だが、松樹はすぐに分かったらしい。最中を箱に戻して彼女は頷いた。
「喰屋の最中だわ」
「くいや?」
「これ、漢字なの。口へんに食べる、屋台の屋で、喰屋。銀座にある高級和菓子のお店で、予約しないと買えない最中なのよ。それも一人一箱まで。ちょうど明日寄ろうと思ってたのよね」
「はあ」
杉元はもう一度最中を出してその焼印をよく見てみた。そう言われてみると、確かに中国の金文のような書体で喰屋と書かれているのが分かる。
「ちょっと失礼します」
杉元はその場で三國に連絡をとって松樹の話を伝えた。聞き込みを済ませたら合流しようという話になり、通話を切る。
「ところで、和洋菓子本舗には行ったの?」
「ええ。ですが、どなたも被害者のことは覚えていなかったようですね。でも、今のは大きな手がかりになりましたので、身元が分かるのも時間の問題でしょう」
すると、松樹が自分に対して訝しげな視線を向けていることに気づいた。
「さっきから気になってたんだけど、どうして他人事みたいな口調なわけ? 気のせい? 全部もう一人の刑事さんに任せてるみたいだけど。助手なの? 見習いとか?」
そう映ってしまったのも仕方ない。自分自身がそうなのだから、気づかれるのも当然だと杉元は自嘲しながら笑った。

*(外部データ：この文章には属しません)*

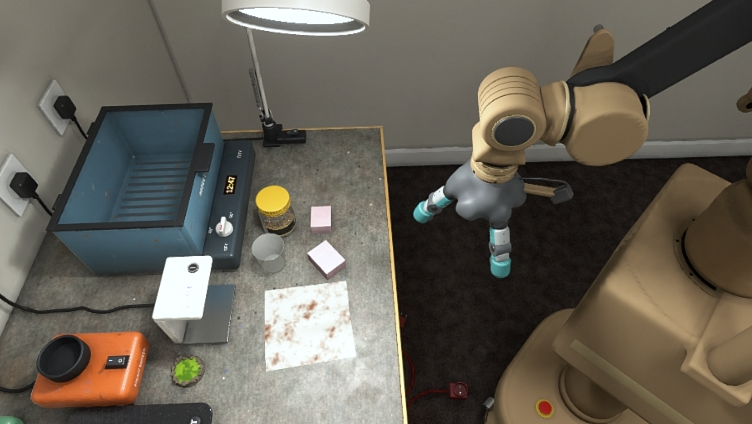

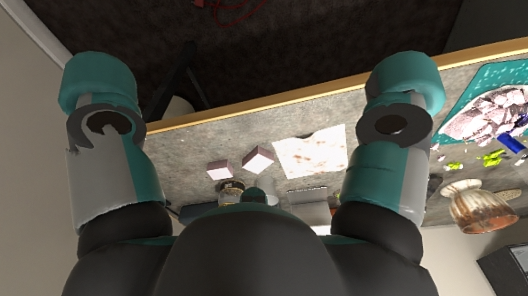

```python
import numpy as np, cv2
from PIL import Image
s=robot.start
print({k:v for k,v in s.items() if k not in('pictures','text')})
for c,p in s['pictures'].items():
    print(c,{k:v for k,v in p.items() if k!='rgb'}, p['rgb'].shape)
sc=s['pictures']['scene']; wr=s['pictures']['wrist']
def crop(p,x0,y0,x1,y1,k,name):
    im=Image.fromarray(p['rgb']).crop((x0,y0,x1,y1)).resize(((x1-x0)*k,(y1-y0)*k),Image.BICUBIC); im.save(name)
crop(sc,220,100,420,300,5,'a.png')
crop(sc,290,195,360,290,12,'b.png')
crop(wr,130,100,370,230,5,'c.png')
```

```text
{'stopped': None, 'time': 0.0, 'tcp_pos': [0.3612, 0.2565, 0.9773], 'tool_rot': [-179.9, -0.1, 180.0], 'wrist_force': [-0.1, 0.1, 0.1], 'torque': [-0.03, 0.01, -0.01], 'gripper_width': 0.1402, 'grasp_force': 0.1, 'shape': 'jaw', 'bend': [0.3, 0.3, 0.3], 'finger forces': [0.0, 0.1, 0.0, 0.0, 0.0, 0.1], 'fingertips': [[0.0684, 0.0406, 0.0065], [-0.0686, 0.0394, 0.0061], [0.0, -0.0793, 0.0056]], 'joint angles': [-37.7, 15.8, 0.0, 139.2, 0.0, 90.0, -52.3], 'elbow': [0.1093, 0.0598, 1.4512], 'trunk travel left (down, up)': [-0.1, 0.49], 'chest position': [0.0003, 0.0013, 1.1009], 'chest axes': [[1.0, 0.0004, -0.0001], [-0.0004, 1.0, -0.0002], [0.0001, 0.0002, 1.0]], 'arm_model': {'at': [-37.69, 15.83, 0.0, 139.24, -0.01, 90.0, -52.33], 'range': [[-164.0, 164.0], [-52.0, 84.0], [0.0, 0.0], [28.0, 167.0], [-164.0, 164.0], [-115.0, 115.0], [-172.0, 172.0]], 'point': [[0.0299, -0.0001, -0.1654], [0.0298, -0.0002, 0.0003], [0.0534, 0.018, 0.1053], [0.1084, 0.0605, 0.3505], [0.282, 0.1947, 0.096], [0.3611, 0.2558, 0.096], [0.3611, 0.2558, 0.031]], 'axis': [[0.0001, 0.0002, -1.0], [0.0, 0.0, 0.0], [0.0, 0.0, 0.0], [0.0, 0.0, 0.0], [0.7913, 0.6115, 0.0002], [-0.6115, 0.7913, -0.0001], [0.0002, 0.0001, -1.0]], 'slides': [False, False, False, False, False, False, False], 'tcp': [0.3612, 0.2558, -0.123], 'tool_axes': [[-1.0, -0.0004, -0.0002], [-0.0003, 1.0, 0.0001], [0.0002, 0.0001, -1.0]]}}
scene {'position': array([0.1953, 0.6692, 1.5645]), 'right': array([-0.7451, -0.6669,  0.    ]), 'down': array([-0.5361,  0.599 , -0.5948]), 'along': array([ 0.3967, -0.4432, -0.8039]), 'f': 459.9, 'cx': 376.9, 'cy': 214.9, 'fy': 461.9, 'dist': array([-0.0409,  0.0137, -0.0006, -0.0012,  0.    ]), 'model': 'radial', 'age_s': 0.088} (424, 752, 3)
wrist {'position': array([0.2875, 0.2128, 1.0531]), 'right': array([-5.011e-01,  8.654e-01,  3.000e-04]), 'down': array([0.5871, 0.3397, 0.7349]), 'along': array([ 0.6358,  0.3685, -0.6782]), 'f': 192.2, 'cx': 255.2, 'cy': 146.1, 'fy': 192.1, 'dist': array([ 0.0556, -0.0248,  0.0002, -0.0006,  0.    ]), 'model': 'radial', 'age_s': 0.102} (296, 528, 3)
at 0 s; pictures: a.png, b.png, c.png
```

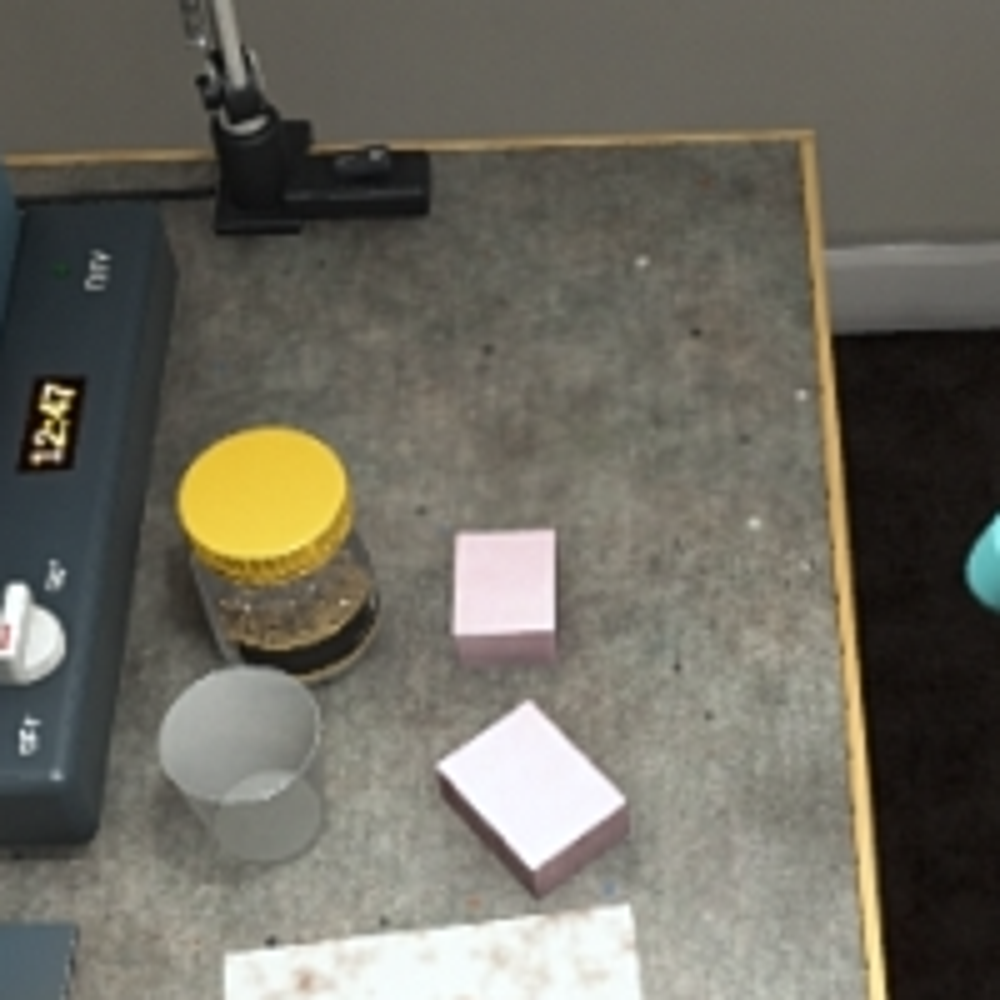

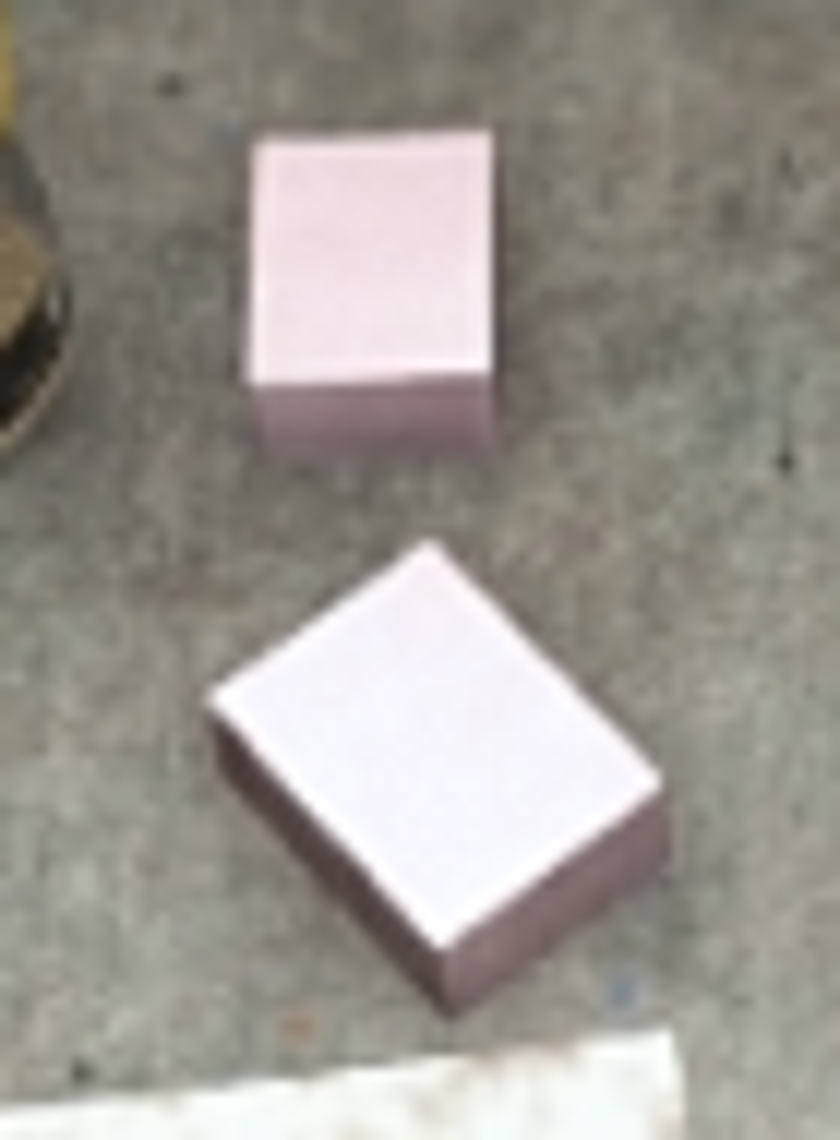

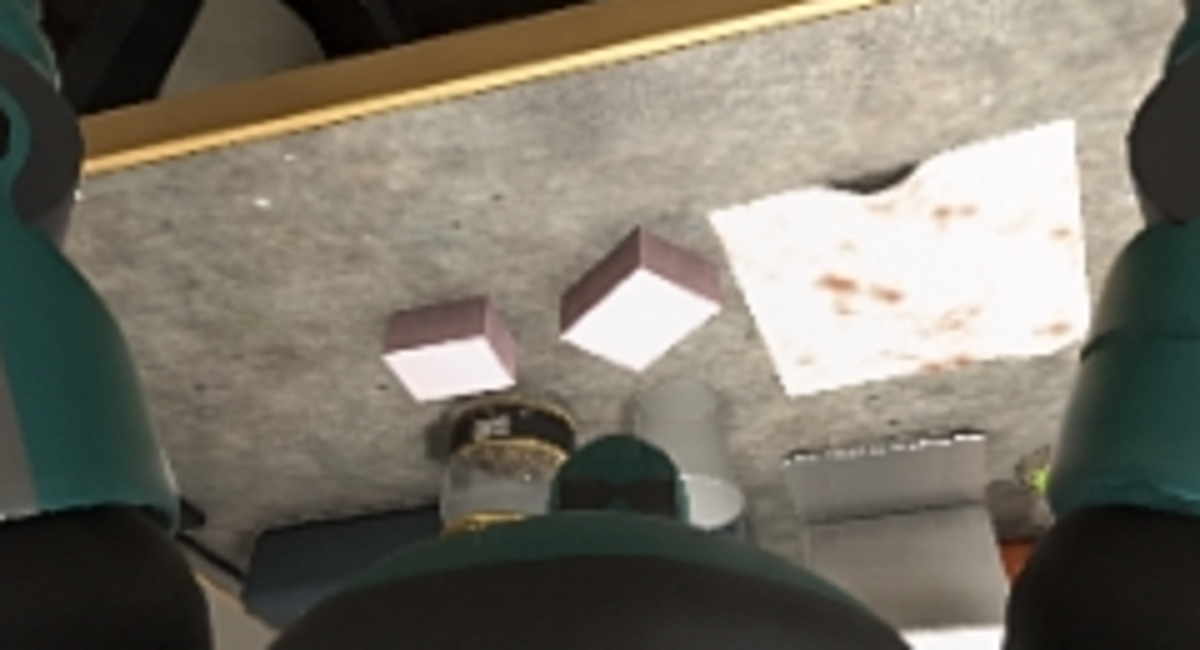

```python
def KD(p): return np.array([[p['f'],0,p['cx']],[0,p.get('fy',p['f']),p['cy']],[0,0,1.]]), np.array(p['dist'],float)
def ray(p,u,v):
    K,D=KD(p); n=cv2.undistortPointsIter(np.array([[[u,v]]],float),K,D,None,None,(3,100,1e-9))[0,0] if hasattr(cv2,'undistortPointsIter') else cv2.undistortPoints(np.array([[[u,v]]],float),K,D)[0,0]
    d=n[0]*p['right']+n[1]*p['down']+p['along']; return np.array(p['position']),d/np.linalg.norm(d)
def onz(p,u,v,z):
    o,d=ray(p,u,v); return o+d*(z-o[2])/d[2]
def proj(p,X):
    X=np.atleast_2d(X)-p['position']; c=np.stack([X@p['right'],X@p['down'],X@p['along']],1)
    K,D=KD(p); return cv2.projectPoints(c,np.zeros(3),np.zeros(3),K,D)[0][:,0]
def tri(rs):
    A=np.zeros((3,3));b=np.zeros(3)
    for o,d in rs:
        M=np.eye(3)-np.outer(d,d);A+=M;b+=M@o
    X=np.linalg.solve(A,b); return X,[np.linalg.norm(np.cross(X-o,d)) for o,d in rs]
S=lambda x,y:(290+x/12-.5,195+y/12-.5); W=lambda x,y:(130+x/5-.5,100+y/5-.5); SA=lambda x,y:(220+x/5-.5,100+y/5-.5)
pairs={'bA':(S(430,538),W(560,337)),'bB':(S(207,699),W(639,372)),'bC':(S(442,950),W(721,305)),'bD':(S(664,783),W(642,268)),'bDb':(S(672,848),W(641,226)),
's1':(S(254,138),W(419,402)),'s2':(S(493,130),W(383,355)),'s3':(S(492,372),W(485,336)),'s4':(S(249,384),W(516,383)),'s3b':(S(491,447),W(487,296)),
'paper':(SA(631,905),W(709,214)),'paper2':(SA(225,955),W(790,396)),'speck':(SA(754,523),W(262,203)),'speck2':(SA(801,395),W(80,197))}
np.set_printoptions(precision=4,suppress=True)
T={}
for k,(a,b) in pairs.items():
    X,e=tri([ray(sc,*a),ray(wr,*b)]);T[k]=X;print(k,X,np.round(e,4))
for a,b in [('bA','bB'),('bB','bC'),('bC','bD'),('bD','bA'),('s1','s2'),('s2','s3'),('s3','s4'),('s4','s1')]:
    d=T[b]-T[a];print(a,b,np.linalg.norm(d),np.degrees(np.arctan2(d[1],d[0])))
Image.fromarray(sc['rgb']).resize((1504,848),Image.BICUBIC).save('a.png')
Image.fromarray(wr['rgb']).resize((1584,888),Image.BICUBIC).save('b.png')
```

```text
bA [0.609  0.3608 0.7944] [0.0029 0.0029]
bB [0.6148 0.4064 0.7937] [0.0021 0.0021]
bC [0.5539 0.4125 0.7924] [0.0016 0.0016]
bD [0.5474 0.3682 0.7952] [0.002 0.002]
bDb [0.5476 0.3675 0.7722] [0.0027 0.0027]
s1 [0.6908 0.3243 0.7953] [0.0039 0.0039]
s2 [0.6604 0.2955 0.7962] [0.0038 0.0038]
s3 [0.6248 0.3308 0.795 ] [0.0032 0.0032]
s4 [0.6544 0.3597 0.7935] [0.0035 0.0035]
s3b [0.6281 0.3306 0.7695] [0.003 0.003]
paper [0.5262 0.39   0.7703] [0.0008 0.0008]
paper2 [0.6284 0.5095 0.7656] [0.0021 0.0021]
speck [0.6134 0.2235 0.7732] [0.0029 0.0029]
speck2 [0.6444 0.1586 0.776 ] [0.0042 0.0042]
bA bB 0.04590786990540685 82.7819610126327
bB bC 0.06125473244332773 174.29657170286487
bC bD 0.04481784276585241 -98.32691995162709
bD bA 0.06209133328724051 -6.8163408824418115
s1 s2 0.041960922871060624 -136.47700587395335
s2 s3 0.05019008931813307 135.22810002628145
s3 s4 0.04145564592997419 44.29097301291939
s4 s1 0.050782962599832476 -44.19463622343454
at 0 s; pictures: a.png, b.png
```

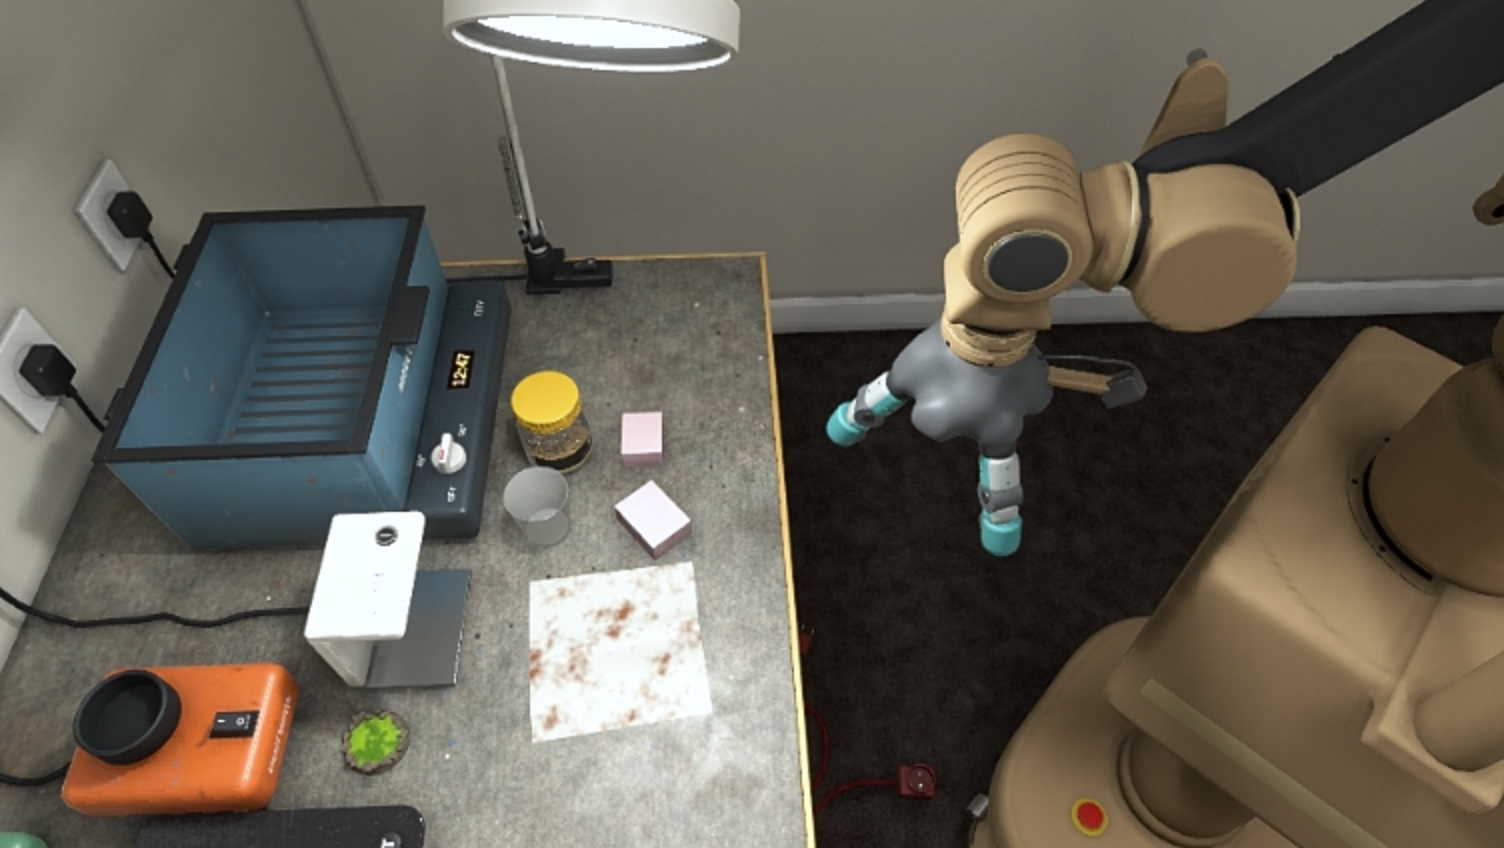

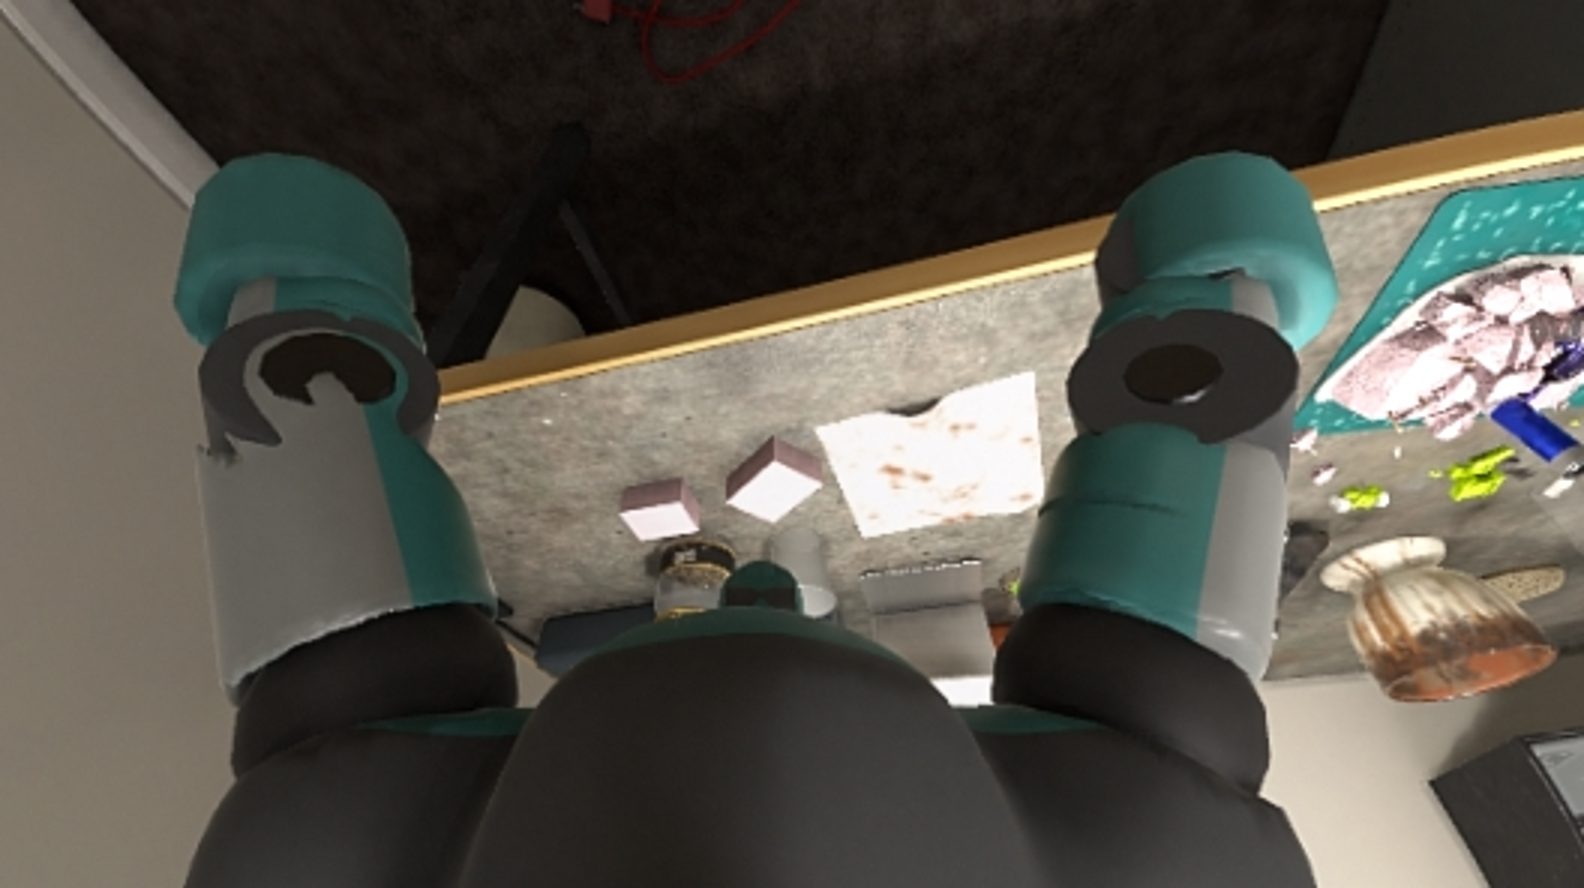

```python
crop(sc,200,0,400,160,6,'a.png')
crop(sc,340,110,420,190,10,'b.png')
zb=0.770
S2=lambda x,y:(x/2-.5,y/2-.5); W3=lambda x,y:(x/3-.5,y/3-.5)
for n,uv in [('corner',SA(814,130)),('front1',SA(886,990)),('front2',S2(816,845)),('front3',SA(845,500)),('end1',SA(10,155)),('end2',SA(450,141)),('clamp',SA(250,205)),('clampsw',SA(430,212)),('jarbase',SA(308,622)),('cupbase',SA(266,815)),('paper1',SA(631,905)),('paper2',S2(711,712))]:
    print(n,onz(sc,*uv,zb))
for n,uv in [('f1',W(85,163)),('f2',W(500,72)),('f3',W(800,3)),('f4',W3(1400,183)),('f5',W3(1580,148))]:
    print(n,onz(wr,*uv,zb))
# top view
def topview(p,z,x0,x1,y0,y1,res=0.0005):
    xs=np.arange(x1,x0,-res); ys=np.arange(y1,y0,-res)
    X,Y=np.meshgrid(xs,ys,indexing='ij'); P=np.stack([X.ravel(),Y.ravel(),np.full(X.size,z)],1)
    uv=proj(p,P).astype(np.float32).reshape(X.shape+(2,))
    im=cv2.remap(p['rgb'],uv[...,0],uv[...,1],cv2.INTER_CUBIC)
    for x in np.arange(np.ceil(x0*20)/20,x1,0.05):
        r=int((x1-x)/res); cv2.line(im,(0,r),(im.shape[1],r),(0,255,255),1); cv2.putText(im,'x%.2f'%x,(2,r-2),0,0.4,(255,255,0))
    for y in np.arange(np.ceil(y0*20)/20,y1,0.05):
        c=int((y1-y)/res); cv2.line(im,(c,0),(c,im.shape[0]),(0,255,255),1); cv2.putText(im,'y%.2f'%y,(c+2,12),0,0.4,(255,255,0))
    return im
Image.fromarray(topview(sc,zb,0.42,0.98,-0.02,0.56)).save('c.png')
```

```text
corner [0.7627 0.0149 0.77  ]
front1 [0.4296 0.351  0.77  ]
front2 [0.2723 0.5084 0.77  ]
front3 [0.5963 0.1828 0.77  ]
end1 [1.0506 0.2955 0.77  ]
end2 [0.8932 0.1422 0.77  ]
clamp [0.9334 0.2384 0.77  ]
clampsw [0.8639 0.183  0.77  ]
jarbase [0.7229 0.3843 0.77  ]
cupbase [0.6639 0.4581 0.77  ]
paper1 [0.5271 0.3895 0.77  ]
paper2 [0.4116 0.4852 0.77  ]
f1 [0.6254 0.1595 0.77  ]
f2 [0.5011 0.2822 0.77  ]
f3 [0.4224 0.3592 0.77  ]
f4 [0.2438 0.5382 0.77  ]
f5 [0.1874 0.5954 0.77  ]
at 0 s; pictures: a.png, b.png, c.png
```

「まあ、そのようなものです。立場的にはお手伝いになるでしょうか。事件も多いですし、人手のやりくりも大変なのです」
「へえ。警察も大変なのね。じゃあ、あんたはサポート役ってこと?」
「まあ、そのようなものです。警察も色々ありますので」
「色々って何? 最近、このあたりで事件でも起きてるの? これ以外に」
松樹が紙袋を指さす。どうやら煙に巻くことはできなかったようだ。
「その通りです。テレビのニュースでも少し報道されましたが、最近、この界隈で事件が多発してまして……それで人手が足りず、僕が応援に来ているという訳なのです。捜査を指揮しているのは三國でして、逐一連絡しているという─そのような状態でした。なので、そういう言い回しになってしまったのです」
「へー、事件ねえ」
少し興味が出てきたのだろう、松樹が何か質問しようと口を開きかけたところに─店員が料理を持って現れた。彼女はコーヒーを杉元の前に、いちご大福と抹茶、それにあんみつを松樹の前に置いて去っていく。
「……!」
予期せぬタイミングで来てしまい、杉元は思わず息を呑んでしまった。
視線を逸らそうとしたが、時すでに遅し。いや、理性ではそうしようとしていたのを本能が押し止めてしまったのだ。